2021 Banjo Drive - purchased December 29, 2005 for $630,000.

The owners couldn’t sell after six months on the market this year at $599,900. The lender foreclosed on the house and it is set for public auction.

2077 Banjo Drive - purchased November 9, 2006 for $590,000.

On market as short sale for $440,000.

2081 Banjo Drive - purchased June 2, 2006 for $644,500.

Was for sale at $469,000. Taken off the market Oct. 30. Seller plans to relist the property at $425,000.

2085 Banjo Drive - purchased June 12, 2006 for $644,500.

Owner considering short sale to be listed at $499,000.

2089 Banjo Drive - purchased November 30, 2005 for $655,000.

Currently on market as short sale for $489,000.

foreclosesuresto2007q1.gif

IN CONCLUSION

Already, lenders have seized 630 Sonoma County homes this year, up from 129 in all of 2006, guaranteeing that 2007 will be the bitterest year for homeowners since the county began keeping computer records in 1964. Another 400 troubled properties are on the market, and lenders are threatening 300 homeowners a month with foreclosure if they can’t bring their loans current. Last year lenders averaged 93 foreclosure threats a month.
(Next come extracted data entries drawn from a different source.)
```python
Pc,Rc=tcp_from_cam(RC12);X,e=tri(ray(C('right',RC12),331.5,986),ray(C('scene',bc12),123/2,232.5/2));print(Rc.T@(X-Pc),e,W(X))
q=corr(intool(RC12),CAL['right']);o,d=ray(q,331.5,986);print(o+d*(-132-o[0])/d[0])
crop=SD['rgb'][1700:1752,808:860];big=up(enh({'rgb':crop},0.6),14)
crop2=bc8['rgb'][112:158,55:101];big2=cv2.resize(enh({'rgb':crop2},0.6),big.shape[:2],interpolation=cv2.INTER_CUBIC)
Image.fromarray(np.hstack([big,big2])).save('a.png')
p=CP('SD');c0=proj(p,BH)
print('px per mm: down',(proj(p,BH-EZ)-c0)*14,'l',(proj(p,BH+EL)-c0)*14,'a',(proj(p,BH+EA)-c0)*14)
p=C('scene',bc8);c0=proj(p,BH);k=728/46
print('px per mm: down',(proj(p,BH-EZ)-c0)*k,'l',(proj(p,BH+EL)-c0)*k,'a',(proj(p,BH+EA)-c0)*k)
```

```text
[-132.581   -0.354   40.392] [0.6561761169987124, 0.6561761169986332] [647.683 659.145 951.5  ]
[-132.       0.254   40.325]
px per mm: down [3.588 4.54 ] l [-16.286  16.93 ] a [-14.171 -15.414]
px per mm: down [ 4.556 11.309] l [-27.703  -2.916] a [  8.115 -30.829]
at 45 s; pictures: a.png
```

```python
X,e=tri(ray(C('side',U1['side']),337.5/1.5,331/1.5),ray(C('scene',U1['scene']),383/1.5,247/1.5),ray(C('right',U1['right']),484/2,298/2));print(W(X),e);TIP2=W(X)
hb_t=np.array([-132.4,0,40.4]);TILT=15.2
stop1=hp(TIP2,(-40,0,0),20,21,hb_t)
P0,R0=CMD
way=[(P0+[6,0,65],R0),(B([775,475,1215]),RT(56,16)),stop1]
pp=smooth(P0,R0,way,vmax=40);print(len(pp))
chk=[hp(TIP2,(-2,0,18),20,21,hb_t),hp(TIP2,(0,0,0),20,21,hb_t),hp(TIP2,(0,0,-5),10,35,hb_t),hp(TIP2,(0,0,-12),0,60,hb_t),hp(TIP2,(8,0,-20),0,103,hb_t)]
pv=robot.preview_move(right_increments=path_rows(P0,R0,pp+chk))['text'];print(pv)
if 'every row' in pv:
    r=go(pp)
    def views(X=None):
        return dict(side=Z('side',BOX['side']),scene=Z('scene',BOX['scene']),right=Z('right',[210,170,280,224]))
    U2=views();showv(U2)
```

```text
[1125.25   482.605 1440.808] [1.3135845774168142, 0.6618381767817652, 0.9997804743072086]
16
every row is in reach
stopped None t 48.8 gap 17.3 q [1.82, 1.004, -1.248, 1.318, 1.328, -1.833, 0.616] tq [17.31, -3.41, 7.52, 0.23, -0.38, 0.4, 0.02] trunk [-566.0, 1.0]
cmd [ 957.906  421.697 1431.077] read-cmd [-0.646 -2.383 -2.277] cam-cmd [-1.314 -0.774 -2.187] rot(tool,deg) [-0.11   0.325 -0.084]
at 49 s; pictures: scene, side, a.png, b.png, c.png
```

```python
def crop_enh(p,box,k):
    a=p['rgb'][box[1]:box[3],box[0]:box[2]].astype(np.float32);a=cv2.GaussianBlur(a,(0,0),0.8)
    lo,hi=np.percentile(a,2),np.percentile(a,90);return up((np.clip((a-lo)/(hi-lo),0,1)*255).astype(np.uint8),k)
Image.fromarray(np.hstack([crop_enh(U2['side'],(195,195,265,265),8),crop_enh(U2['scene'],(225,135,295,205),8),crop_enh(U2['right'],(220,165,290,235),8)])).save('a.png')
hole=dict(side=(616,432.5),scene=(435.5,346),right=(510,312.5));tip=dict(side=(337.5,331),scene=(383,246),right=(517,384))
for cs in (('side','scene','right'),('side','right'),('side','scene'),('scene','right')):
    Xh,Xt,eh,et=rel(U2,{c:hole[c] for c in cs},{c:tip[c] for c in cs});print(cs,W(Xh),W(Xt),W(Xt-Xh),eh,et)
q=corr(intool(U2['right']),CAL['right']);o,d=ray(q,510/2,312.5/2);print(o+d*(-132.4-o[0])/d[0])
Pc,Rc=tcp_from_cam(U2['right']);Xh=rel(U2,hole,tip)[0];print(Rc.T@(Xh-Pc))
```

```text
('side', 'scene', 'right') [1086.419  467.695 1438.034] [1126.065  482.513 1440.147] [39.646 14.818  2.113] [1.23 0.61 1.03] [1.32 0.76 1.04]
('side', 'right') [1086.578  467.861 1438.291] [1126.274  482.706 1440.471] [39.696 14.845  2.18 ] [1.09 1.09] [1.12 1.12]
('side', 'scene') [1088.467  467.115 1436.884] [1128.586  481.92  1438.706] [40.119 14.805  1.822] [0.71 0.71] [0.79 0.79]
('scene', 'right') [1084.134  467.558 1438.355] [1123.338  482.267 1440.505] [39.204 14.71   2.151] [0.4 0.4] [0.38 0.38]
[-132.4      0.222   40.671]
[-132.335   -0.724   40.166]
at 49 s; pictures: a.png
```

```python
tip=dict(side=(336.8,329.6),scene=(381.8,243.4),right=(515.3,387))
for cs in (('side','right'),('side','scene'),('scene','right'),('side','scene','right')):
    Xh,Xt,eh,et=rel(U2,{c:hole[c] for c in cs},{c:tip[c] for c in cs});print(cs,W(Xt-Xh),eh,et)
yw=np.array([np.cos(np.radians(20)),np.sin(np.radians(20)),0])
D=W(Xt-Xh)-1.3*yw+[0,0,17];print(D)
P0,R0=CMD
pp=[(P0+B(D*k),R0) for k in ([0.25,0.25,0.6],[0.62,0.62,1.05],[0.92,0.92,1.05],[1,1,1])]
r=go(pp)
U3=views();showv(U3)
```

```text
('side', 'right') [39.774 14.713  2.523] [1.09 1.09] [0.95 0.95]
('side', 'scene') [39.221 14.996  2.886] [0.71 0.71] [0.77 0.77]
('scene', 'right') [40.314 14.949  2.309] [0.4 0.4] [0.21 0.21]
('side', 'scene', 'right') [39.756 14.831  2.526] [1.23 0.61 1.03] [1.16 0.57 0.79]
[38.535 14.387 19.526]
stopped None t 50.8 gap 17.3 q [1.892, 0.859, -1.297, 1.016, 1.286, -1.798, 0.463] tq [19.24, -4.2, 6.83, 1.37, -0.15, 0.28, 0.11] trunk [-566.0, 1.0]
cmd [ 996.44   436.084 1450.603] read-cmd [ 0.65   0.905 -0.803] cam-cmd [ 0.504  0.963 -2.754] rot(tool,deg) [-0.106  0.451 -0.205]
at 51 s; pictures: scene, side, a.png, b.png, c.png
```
Prices will continue to fall and more homes will be on the market as more and more people run into financial trouble due to taking out risky loans and losing the leverage available to home owners in a rising market. People will be forced to sell their homes. And if they have to sell quickly, they are more likely to lower the price. Or even worse if the home goes into foreclosure and goes back to the bank, they will sell it at a discounted price.

Nor is there any hope that the shakeout will soon be over. Next year interest rates will adjust upward for the first time on over 1,148 Sonoma County properties bought with risky loans in 2006. One-fourth of these homeowners will most likely lose their homes according to the U.S. Department of Housing and Urban Development. Things are only going to get worse through out the year in 2008.

“We are going to have waves of foreclosures,” said economist Christopher Thornberg, who tracks the Sonoma County economy and predicted the current real estate crunch. “This thing has a long ways to go before it shakes out.”